Tom Wolfe foi um dos escritores mais conceituados dos EUA, não apenas pelos livros publicados, que foram poucos, mas, principalmente, por seu trabalho como repórter, que influenciou muitos a mudarem a forma de se escrever uma matéria. O pai de Wolfe era dono de duas fazendas e diretor de uma cooperativa de fazendeiros, o que permitia à família uma tranquilidade financeira e um estilo de vida bem acima da média. Wolfe teve aulas de balé e interpretação, e ainda criança, escreveu a biografia de Napoleão e Mozart, os primeiros textos que demonstravam sua capacidade na escrita. Ele foi repórter de vários jornais de grande circulação, como The Washington Post e o New York Herald Tribune. Foi nesse período, 1987, que ele lançou sua obra mais famosa, A FOGUEIRA DAS VAIDADES.
Na trama, Sherman McCoy é um negociador de títulos em Wall Street, rico, com um apartamento avaliado em mais de 3 milhões de dólares no centro de Nova York. É casado com uma mulher que só pensa na beleza e no dinheiro, e tem uma amante, Maria, que, por sua vez, também é casada com outro homem. Uma noite, ele e a amante se desviam do caminho e se perdem em uma área perigosa do Bronx. Quando encontram a rua que leva à saída, ela está bloqueada por um pneu. Sherman sai do carro para desobstruir o caminho, quando aparecem dois jovens negros oferecendo ajuda. Assustada de forma desproporcional, Maria assume o volante, pega Sherman e, na fuga, acaba por atropelar um dos jovens. Sherman quer ir à polícia, mas Maria o convence a desistir, ainda mais que isso destruíria seu casamento.
No dia seguinte, Sherman descobre que o jovem foi hospitalizado e entrou em coma, mas antes conseguiu dizer à mãe qual a placa do carro que o atropelou. Quando a notícia repercute nos noticiários, o prefeito da cidade, um promotor fracassado e um reverendo ambicioso do Bronx enxergam a chance de atingirem um objetivo próprio.

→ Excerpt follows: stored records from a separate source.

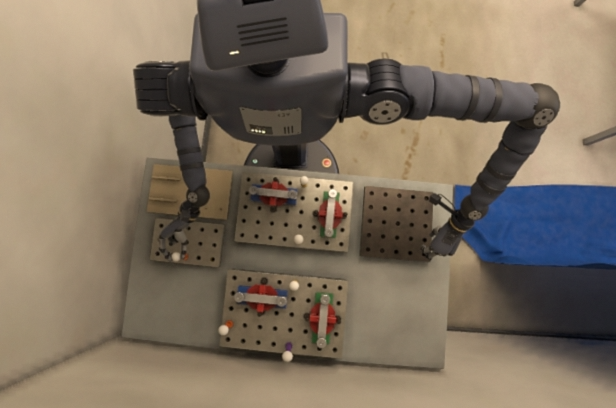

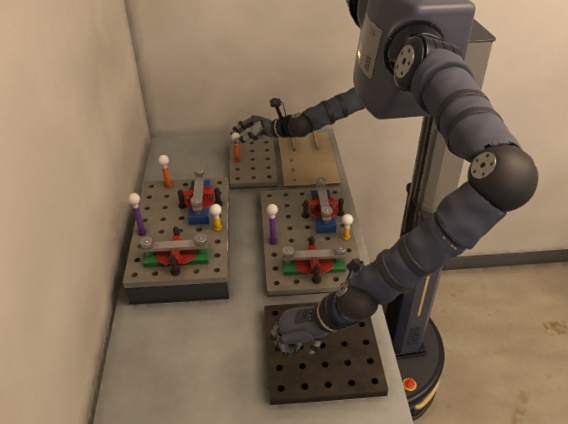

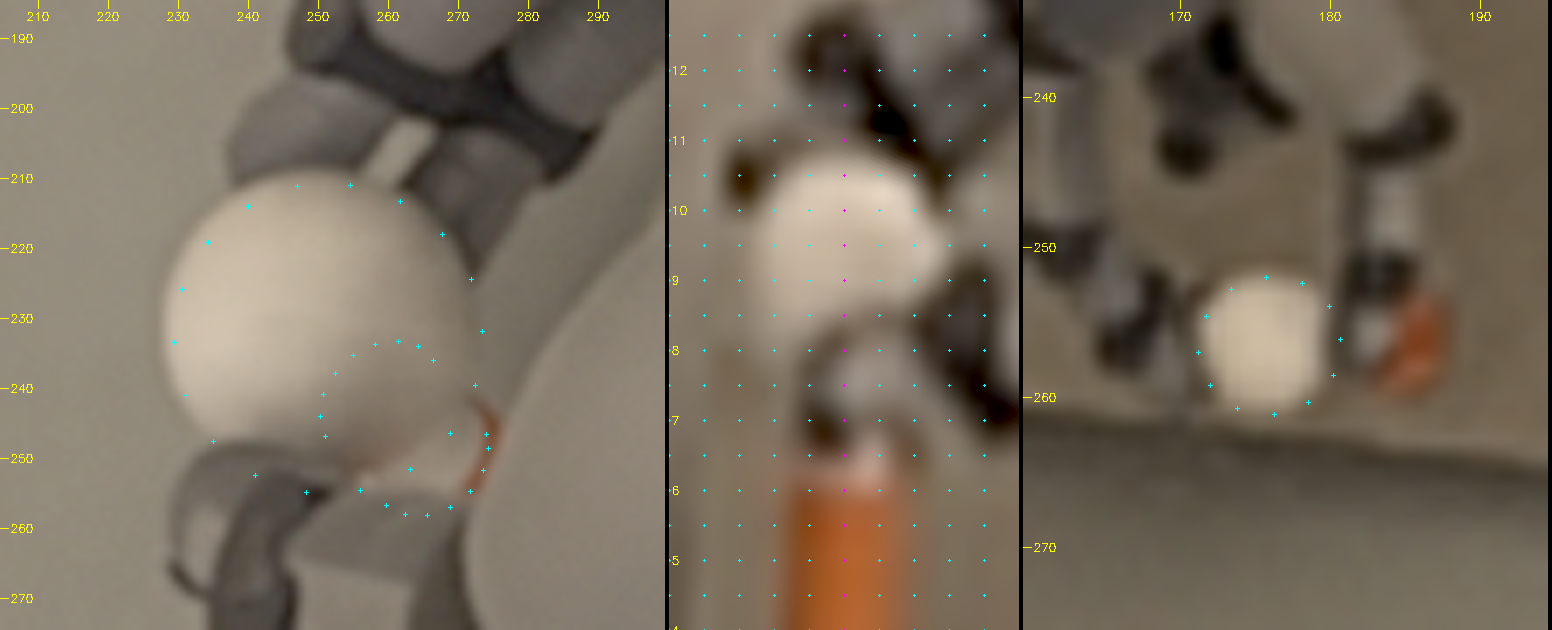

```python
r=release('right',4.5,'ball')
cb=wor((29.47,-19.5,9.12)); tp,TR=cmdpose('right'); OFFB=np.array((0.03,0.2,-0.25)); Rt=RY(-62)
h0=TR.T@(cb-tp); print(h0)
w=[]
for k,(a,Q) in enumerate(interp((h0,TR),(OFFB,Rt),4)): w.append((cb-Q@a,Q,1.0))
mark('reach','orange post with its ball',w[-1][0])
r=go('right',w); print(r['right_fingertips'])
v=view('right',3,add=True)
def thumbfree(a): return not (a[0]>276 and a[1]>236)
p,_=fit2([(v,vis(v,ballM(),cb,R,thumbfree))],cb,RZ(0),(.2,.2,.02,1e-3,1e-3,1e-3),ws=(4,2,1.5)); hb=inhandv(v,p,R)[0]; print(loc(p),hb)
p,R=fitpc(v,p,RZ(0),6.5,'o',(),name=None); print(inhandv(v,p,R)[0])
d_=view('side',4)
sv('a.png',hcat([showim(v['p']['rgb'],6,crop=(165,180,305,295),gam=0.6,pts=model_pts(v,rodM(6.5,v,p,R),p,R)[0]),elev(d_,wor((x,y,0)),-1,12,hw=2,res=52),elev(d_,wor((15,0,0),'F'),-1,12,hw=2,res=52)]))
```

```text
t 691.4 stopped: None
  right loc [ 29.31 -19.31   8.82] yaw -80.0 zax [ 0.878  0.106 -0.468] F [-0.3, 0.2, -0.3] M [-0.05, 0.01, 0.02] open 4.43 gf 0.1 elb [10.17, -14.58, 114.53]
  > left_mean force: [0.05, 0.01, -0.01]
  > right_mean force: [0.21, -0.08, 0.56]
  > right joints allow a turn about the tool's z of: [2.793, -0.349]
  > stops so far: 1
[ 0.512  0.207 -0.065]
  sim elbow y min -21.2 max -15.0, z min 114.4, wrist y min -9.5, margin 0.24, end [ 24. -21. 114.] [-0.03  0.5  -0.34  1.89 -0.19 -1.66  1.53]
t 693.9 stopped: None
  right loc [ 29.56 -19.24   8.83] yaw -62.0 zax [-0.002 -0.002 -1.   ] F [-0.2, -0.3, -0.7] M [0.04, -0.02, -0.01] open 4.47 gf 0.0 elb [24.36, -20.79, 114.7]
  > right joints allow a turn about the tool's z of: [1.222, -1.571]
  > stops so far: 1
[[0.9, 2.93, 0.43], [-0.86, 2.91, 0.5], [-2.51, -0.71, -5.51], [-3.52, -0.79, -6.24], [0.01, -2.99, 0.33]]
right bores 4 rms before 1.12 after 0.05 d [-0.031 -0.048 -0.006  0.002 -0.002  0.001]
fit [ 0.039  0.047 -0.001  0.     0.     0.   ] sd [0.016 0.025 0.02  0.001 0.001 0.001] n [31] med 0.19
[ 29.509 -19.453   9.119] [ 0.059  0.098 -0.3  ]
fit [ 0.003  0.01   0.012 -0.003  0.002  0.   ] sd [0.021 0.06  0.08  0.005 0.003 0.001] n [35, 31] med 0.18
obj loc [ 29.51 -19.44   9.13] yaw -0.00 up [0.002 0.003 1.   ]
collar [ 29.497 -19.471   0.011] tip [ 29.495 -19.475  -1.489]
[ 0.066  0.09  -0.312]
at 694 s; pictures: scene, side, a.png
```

Ao mesmo tempo, entra em cena o fracassado repórter Peter Falow, destacado pelo jornal para cobrir o caso e ajudar o reverendo a insuflar o bairro contra McCoy, que tem sua vida totalmente destruída pelo que se segue.
A FOGUEIRA DAS VAIDADES não é uma história de um promotor que deseja condenar um criminoso, ou de um reverendo que luta por justiça para um jovem de sua congregação, ou de um prefeito que deseja conduzir a diversidade da população de sua cidade de forma igualitária, ou a de um jornalista na execução honestade sua profissão. Os personagens não são exemplos de virtude. Pelo contrário. Todos eles são exemplos de pessoas corruptas, mesquinhas, interesseiras, oportunistas, que não medem esforço para conseguirem vantagem.
O promotor quer um caso que o torne famoso, que o leve para o ciclo dos melhores do tribunal, independentemente de condenar ou não um inocente. O prefeito quer os votos da população negra da cidade, e qual melhor forma de conseguir isso do que condenar um homem branco pelo atropelamento de um jovem negro? O reverendo vê a chance de conseguir dinheiro para sua congregação. E o jornalista quer a história para conseguir um prêmio Pulitzer. Ou seja, o objetivo de todos eles é o mesmo: fazer Sherman ir para a cadeia.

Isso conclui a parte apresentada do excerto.